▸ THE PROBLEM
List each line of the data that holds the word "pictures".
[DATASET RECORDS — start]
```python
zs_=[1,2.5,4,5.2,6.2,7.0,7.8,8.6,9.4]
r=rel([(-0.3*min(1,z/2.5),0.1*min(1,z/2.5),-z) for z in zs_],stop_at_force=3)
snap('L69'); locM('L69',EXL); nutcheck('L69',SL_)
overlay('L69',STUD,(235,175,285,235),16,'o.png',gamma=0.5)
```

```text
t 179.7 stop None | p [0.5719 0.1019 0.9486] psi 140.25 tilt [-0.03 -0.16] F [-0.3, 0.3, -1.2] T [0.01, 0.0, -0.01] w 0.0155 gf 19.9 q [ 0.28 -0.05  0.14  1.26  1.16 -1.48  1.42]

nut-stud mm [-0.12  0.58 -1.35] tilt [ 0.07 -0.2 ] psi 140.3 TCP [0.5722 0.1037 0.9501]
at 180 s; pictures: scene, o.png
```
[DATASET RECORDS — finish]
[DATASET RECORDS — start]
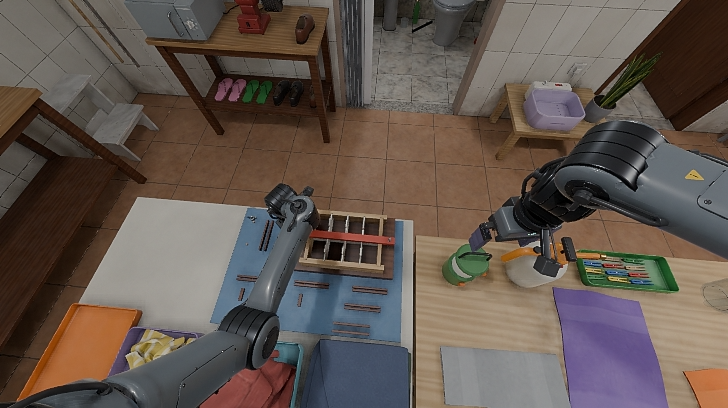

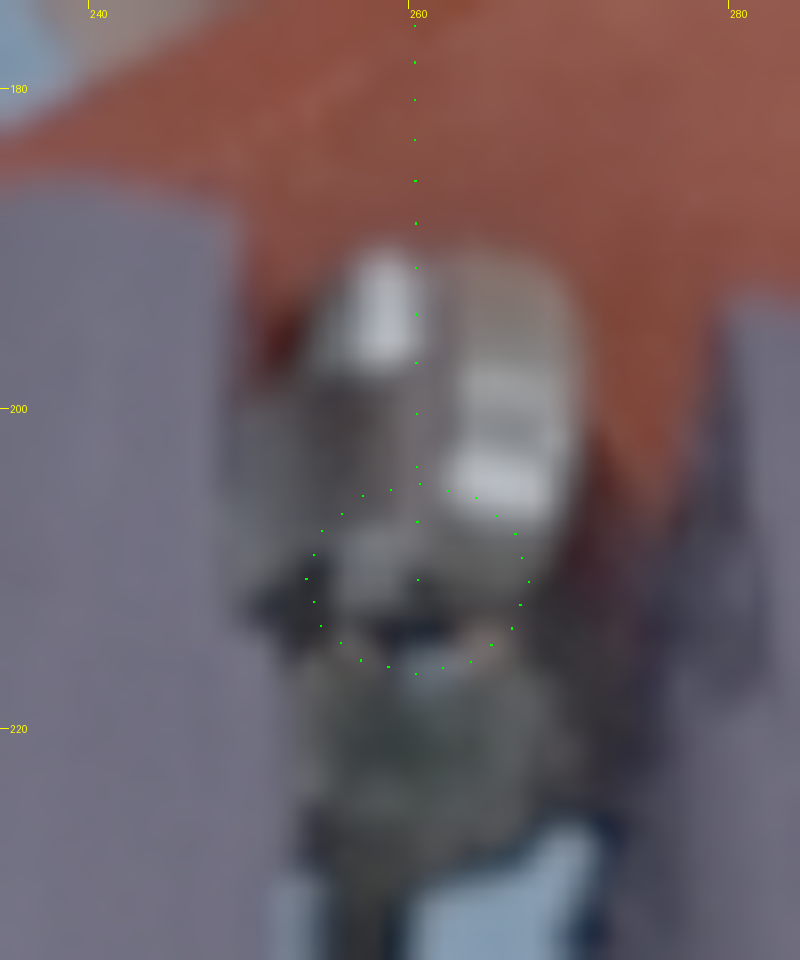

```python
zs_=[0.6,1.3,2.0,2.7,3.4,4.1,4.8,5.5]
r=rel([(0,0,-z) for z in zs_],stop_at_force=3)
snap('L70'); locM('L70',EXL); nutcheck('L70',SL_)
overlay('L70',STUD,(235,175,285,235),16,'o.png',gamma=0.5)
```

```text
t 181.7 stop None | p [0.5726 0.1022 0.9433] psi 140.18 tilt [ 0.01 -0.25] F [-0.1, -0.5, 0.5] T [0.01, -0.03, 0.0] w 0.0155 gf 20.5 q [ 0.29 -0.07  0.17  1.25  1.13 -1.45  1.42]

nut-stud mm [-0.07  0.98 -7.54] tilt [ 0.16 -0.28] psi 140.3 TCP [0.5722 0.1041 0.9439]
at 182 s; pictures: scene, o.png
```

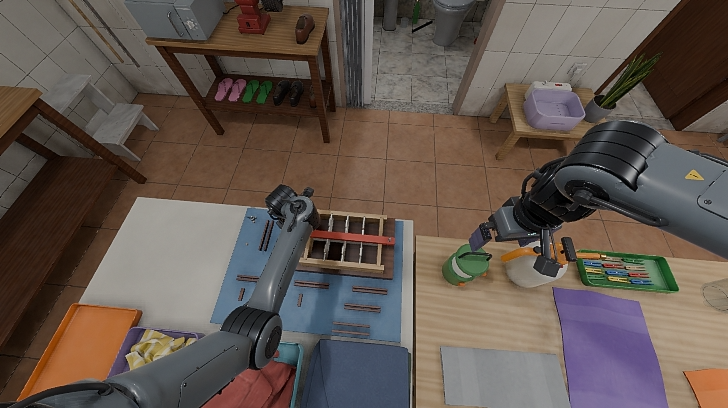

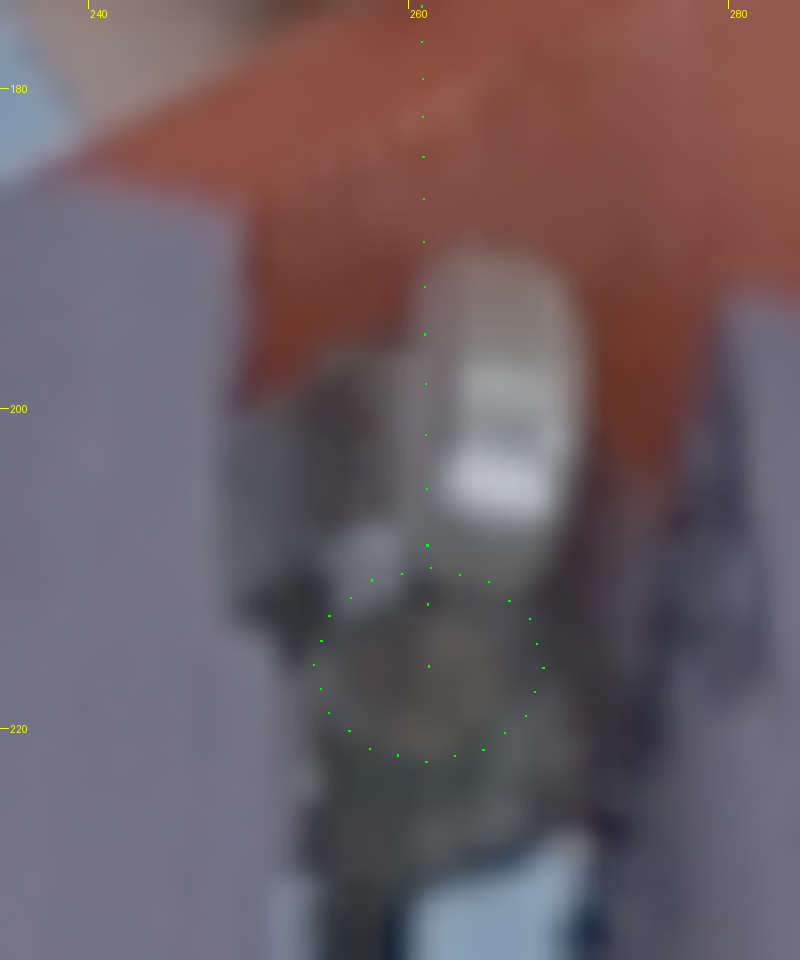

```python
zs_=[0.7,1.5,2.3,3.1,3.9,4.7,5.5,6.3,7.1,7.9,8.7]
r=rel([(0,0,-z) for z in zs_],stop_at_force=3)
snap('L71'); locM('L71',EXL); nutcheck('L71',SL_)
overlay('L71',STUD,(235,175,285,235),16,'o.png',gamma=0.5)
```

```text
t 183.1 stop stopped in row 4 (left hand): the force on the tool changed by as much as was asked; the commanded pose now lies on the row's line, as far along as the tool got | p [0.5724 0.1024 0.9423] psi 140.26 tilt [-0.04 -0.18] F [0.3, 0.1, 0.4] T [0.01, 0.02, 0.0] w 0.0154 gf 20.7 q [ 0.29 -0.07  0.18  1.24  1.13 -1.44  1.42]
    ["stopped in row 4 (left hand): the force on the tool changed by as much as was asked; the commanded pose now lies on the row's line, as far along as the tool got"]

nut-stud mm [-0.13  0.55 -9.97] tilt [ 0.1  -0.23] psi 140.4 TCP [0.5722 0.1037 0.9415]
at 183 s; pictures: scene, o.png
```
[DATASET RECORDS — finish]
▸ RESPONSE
at 180 s; pictures: scene, o.png
at 182 s; pictures: scene, o.png
at 183 s; pictures: scene, o.png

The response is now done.